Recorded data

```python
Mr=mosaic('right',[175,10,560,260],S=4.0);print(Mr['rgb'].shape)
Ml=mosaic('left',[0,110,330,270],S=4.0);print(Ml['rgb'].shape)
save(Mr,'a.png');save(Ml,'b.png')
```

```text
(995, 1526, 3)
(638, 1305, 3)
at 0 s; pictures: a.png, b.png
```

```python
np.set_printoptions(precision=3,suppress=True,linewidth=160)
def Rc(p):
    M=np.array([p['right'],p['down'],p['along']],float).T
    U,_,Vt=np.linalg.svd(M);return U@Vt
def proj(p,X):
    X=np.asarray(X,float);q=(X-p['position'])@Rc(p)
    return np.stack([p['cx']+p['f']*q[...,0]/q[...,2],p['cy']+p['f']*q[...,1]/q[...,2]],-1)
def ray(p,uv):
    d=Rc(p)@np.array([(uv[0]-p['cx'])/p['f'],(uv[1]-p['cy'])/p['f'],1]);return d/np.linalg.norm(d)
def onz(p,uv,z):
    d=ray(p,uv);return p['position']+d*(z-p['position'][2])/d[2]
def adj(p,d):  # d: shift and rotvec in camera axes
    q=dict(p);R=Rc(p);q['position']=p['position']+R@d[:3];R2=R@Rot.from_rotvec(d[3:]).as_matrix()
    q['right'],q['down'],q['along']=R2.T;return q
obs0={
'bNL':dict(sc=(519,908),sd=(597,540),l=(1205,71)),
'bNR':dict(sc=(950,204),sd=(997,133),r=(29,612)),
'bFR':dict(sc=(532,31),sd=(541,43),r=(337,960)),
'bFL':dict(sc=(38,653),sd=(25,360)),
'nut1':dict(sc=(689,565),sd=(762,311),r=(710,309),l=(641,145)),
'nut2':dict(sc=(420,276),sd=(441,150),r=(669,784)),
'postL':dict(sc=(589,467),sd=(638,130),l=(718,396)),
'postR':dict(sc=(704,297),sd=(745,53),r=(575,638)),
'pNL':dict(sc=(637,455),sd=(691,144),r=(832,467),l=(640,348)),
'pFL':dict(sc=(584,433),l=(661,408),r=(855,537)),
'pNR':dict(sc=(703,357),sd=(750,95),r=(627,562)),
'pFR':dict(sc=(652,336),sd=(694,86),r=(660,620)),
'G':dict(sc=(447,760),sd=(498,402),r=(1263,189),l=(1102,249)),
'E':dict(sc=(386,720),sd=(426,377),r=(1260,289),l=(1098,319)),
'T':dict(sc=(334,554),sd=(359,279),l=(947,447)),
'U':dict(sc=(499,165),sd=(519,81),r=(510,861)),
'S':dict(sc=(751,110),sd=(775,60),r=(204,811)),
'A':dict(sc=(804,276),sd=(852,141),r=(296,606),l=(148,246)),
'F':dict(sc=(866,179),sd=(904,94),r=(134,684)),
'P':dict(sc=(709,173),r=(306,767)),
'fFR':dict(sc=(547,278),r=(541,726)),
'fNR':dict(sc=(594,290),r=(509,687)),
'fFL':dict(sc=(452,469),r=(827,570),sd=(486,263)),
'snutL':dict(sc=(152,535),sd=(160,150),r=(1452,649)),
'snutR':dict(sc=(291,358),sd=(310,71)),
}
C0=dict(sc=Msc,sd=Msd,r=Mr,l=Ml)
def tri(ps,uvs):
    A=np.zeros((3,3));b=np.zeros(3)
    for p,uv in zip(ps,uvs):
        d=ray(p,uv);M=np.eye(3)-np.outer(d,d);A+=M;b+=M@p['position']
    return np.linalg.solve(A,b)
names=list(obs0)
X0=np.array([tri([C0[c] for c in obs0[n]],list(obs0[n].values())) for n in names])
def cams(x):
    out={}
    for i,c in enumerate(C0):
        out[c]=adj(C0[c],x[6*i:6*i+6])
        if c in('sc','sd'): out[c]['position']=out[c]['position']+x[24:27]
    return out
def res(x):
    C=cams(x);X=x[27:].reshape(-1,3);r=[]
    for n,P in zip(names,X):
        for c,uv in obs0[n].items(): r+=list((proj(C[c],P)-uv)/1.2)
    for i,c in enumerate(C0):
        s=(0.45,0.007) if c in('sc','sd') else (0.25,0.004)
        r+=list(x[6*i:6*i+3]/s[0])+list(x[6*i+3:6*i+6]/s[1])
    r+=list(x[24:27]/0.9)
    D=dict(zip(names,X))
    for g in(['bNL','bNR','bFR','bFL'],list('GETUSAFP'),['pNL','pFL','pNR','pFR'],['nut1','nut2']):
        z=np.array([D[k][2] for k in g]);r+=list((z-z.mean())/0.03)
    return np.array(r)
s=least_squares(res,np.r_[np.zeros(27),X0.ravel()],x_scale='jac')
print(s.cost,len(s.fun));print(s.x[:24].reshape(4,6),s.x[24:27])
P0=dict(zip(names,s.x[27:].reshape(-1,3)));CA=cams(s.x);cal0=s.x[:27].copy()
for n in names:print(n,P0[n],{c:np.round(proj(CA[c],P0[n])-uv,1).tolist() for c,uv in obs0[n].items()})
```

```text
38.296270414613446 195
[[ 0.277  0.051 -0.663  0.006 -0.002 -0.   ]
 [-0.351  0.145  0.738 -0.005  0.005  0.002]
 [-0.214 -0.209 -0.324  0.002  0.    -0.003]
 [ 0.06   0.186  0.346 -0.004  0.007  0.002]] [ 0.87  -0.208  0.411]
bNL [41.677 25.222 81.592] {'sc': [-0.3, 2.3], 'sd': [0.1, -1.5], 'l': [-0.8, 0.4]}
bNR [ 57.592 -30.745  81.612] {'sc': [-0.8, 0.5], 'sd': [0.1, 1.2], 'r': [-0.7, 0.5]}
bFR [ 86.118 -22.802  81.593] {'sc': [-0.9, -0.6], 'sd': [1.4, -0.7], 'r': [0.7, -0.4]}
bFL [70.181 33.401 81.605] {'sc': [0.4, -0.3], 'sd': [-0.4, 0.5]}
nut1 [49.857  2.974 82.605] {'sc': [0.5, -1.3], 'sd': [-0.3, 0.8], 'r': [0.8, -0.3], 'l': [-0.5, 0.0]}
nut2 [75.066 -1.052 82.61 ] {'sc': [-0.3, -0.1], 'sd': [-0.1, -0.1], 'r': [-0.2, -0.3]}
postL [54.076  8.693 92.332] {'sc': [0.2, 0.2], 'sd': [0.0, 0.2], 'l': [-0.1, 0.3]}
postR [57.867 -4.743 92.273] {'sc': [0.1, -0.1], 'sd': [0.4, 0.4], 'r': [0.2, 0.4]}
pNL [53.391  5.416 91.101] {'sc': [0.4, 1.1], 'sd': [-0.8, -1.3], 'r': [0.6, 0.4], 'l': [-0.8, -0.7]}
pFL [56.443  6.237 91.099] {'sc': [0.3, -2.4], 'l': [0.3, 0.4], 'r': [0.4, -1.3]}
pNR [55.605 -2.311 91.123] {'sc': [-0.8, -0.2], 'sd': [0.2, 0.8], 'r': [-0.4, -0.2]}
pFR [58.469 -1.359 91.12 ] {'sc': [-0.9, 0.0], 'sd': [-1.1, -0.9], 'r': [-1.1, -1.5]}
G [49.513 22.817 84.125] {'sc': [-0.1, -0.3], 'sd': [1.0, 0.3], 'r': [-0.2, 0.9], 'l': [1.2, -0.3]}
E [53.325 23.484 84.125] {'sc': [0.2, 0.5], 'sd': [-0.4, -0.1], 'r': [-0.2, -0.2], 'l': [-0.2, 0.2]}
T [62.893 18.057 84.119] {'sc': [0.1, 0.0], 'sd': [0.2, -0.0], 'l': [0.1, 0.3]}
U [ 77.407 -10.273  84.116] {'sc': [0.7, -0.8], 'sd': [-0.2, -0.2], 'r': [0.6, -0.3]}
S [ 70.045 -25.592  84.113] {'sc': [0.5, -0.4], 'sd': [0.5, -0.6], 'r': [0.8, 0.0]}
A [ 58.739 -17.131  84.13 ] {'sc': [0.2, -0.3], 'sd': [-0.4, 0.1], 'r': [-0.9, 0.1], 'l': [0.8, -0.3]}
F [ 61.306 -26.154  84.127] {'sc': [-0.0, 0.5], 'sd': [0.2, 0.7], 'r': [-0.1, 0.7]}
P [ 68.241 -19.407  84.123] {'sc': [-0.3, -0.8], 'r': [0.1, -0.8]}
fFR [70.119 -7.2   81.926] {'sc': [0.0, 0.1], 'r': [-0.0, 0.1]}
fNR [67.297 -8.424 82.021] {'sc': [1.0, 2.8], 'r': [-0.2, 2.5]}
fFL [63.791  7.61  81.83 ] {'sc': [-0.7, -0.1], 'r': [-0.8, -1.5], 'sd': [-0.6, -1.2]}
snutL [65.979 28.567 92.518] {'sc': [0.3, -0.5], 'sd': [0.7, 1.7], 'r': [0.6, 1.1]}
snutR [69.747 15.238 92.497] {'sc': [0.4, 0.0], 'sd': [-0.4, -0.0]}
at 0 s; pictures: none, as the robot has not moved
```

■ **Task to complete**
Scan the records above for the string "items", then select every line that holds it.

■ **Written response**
        for c,uv in obs0[n].items(): r+=list((proj(C[c],P)-uv)/1.2)
for n in names:print(n,P0[n],{c:np.round(proj(CA[c],P0[n])-uv,1).tolist() for c,uv in obs0[n].items()})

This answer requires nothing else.